Los ejercicios de estimulación son excelentes para aumentar en los bebés sus potencialidades, a la vez que se convierten en momentos únicos donde se refuerzan los lazos afectivos madre-hijo o padre-hijo. Hacer los ejercicios de estimulación desde temprana edad, con la madre o con el padre, le permite a los padres tener un conocimiento certero del avance del bebé en las diferentes áreas de desarrollo.

Características del bebé de 9 a 12 meses

Los bebés que se encuentran entre los 9 y 12 meses de edad presentan unas características comunes, aun cuando siempre es preciso tomar en consideración que el desarrollo de los bebés es único y que cada uno tiene su ritmo y su propio ritmo de aprendizaje. Un buen consejo para los padres es no caer en la tentación de comparar frecuentemente los grados de desarrollo entre los niños para, así, evitar frustraciones o temores innecesarios.

De manera general podemos decir que entre los 9 y 12 meses ya el bebé responde cuando se le llama por su nombre, bien sea prestando atención o respondiendo con palabras, ya que puede ser que pronuncie sus primeras palabras. Su grado de atención le permite sugerir que le lean cuentos, ya que disfruta de esta actividad.

Tira y encoge

Para este juego tan sólo hace falta un pedazo de tela o de cinta larga.

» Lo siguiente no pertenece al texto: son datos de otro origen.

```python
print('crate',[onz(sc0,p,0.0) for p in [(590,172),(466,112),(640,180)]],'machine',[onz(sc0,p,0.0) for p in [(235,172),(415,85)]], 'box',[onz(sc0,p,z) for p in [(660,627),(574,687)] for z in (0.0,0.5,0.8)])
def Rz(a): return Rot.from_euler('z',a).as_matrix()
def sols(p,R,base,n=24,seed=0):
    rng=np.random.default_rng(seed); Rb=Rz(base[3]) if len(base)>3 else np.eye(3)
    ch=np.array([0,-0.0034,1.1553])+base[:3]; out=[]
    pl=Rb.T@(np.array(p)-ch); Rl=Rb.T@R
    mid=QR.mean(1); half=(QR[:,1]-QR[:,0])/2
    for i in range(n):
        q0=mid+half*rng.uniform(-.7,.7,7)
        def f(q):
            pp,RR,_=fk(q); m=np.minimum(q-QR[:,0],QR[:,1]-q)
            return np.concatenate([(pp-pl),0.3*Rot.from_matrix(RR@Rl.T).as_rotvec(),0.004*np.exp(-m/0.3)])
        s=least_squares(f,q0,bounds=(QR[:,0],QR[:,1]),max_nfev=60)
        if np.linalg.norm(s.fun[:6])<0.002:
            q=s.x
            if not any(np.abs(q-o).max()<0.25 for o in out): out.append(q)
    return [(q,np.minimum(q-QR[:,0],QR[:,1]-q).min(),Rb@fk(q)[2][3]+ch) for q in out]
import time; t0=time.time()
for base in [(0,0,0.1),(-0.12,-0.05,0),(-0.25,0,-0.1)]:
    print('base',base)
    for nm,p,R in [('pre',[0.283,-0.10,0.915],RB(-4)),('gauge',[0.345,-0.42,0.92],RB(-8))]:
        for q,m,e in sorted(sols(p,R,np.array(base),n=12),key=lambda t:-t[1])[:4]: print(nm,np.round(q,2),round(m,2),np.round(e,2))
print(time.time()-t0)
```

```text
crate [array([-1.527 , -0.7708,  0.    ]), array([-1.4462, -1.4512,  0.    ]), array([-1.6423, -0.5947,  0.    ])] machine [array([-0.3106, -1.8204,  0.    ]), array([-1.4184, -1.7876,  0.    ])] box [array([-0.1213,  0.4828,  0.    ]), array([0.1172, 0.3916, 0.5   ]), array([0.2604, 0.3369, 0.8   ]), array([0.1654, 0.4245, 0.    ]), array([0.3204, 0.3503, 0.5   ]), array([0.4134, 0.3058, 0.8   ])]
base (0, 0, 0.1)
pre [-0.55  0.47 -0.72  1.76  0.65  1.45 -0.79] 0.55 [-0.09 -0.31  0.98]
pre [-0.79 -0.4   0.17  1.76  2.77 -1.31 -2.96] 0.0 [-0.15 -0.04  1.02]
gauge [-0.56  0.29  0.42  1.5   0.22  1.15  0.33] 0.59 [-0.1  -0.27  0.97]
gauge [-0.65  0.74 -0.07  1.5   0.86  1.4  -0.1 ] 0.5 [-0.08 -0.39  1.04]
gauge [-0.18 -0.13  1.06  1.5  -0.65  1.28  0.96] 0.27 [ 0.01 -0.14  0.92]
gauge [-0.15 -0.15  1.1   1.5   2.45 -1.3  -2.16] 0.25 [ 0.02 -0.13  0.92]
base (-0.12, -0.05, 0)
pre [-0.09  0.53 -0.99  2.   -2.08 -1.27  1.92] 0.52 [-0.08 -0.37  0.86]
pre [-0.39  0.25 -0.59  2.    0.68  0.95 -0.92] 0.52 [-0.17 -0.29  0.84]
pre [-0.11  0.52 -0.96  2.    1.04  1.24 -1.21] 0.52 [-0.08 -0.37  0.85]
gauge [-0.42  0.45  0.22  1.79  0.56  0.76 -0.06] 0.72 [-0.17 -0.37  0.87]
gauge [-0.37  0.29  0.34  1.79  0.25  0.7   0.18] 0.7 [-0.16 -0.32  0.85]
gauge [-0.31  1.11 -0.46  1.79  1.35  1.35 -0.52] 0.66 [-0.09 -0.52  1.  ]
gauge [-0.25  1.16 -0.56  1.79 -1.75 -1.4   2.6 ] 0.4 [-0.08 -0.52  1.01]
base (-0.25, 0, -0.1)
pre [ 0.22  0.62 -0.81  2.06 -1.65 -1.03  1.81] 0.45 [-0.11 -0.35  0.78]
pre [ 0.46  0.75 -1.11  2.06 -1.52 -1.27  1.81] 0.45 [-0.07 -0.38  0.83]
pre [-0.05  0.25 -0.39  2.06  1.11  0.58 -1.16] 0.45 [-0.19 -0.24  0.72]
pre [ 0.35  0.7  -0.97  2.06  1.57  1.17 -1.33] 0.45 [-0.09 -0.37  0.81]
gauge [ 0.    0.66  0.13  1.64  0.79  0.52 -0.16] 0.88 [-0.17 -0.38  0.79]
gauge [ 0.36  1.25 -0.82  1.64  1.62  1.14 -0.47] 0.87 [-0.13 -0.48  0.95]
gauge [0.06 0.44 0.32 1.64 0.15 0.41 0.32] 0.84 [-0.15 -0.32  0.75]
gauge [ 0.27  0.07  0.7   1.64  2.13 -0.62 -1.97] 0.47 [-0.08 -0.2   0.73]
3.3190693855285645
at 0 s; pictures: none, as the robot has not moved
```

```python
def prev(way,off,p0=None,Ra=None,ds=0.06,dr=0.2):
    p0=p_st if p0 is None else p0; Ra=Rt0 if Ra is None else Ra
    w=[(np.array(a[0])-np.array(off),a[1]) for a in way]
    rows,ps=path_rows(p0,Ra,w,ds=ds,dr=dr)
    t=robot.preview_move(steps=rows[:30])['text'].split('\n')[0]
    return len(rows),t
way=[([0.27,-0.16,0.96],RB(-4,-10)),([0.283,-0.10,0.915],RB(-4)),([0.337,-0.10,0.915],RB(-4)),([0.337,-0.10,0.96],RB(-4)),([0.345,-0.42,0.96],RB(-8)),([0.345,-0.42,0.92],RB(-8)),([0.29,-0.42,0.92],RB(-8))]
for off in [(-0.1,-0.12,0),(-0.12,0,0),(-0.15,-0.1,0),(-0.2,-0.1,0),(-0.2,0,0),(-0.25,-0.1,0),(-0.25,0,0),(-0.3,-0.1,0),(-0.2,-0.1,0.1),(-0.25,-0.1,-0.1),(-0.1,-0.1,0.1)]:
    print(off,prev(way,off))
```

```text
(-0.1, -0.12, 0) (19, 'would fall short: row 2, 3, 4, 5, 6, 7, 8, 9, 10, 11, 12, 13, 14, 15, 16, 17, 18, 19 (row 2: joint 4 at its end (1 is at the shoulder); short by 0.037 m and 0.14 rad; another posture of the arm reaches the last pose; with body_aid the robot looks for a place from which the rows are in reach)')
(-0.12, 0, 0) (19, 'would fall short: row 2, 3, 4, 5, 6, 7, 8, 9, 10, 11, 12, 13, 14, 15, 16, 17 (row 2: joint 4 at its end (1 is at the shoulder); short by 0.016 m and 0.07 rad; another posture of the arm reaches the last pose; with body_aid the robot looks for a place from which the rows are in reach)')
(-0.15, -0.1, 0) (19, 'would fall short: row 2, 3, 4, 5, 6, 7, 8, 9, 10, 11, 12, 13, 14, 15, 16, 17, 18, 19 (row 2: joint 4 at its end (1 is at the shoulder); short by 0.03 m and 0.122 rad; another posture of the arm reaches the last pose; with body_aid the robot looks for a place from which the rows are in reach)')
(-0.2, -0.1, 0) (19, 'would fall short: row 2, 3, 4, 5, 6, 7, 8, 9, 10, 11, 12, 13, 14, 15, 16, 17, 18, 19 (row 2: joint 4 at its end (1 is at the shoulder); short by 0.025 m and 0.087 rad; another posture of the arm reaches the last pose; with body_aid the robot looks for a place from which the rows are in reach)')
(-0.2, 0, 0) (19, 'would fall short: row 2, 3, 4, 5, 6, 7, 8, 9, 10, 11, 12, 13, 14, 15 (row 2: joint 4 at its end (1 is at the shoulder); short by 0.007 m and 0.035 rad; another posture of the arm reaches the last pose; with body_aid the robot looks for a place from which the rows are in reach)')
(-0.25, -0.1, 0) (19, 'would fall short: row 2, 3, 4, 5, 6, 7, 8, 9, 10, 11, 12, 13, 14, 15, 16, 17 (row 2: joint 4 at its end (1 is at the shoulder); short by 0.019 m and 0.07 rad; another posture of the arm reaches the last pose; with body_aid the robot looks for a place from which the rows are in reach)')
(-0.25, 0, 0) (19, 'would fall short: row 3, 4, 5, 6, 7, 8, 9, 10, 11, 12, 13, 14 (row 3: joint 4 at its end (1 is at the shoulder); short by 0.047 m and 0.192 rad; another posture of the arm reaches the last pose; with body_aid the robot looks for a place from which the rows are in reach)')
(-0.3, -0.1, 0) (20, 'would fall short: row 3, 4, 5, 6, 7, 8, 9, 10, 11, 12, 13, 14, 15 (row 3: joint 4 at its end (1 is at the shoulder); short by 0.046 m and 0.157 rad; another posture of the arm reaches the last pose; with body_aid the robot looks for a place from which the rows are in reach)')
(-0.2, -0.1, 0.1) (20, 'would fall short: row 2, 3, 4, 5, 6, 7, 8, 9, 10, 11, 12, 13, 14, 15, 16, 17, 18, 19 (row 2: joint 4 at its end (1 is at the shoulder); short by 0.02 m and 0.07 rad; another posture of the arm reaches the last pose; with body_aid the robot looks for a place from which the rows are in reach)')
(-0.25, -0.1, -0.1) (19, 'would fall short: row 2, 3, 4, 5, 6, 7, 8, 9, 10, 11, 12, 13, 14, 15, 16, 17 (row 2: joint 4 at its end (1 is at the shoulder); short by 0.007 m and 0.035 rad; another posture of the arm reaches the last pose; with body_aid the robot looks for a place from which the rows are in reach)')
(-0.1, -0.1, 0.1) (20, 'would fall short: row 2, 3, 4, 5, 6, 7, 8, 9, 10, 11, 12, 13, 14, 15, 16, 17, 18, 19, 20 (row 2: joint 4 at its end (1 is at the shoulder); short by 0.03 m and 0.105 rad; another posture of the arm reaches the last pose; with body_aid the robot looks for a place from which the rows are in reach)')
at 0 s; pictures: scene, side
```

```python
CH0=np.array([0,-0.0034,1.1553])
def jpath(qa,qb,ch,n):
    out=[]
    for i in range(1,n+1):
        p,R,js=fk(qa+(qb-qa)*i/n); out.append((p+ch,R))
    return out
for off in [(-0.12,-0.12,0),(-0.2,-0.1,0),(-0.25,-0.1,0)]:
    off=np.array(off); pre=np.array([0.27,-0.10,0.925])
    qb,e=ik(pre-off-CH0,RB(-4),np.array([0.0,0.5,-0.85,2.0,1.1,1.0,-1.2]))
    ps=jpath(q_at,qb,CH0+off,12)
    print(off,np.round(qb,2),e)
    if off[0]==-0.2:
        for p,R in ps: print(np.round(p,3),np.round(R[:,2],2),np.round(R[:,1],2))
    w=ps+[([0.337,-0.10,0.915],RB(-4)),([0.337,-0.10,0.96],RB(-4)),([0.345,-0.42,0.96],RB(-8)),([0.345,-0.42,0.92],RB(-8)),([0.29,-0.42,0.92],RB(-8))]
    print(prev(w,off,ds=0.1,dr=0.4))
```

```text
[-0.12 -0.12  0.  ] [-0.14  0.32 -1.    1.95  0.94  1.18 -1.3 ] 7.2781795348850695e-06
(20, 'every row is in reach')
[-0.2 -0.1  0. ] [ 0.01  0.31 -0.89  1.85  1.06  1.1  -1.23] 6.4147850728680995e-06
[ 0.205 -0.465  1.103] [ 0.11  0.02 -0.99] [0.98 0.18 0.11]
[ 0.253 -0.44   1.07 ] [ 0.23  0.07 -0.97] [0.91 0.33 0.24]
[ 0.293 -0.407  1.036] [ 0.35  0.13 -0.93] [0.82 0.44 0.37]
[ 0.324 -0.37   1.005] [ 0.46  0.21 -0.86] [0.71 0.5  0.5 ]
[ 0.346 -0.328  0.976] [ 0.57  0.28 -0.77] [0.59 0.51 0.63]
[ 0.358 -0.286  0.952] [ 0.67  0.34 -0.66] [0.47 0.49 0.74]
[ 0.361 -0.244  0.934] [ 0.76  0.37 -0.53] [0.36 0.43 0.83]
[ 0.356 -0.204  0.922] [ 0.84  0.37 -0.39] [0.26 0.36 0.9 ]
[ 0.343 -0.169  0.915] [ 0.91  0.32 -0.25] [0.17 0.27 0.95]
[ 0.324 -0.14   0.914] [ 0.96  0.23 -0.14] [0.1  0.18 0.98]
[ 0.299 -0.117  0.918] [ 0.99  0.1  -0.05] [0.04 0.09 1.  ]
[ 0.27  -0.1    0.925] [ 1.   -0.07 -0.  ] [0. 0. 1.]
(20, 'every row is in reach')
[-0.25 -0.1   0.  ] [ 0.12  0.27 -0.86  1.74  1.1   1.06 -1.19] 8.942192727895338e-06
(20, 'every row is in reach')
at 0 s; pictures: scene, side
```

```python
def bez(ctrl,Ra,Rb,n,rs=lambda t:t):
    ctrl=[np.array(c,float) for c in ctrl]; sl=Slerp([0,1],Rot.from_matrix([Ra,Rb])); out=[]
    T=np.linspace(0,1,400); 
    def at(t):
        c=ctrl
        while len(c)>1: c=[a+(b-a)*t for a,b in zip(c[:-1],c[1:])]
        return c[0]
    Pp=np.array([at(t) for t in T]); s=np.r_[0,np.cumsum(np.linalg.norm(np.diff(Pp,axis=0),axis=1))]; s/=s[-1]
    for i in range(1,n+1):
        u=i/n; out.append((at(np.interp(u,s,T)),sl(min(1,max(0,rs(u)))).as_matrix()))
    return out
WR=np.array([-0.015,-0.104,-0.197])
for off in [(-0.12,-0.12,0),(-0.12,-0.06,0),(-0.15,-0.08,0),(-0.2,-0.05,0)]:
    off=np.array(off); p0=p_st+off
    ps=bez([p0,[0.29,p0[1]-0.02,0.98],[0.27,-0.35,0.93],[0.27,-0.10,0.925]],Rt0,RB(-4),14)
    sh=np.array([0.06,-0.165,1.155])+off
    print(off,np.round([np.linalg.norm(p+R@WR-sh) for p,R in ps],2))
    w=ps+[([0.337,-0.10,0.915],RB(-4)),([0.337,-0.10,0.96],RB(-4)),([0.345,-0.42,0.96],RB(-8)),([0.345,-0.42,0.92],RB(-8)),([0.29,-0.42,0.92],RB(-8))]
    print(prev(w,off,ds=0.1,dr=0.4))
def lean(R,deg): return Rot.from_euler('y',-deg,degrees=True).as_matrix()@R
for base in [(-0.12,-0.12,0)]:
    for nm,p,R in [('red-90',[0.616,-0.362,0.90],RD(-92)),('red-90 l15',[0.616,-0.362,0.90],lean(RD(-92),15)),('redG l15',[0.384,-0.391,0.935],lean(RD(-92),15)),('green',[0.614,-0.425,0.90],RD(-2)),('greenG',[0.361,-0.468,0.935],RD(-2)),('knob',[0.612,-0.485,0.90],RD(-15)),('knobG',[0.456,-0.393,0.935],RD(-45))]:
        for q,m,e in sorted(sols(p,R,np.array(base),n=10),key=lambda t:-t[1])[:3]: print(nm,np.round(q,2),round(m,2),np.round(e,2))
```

Nos sentamos en el suelo, de frente al bebé, y le invitamos a que tome una punta de la tela o de la cinta lo más fuerte que pueda. Mientras tanto, el adulto agarra la otra punta de la cinta o de la tela y comienza a tirar de ella. Se debe indicar al bebé que no la suelte y que la agarre firmemente. Cuando el bebé suelte la tela o la cinta, le insistimos en que trate de agarrarla fuerte y de halarla hacia atrás. Cuando el adulto sienta que el bebé hala la cinta o la tela con un poco de fuerza, entonces el adulto soltará la tela para dar a entender que el bebé ganó.

Con este ejercicio se logra fortalecer los brazos del bebé y estimular la capacidad de agarrar cosas.

Arte con papel

Para este juego se debe comprar papel de seda de muchos colores vivos. Siempre para el bebé representa una curiosidad observar y examinar los objetos, por eso, el juego puede comenzar desde el momento en que le deje la bolsa con los papeles al alcance de sus manos para que saque los papeles él mismo.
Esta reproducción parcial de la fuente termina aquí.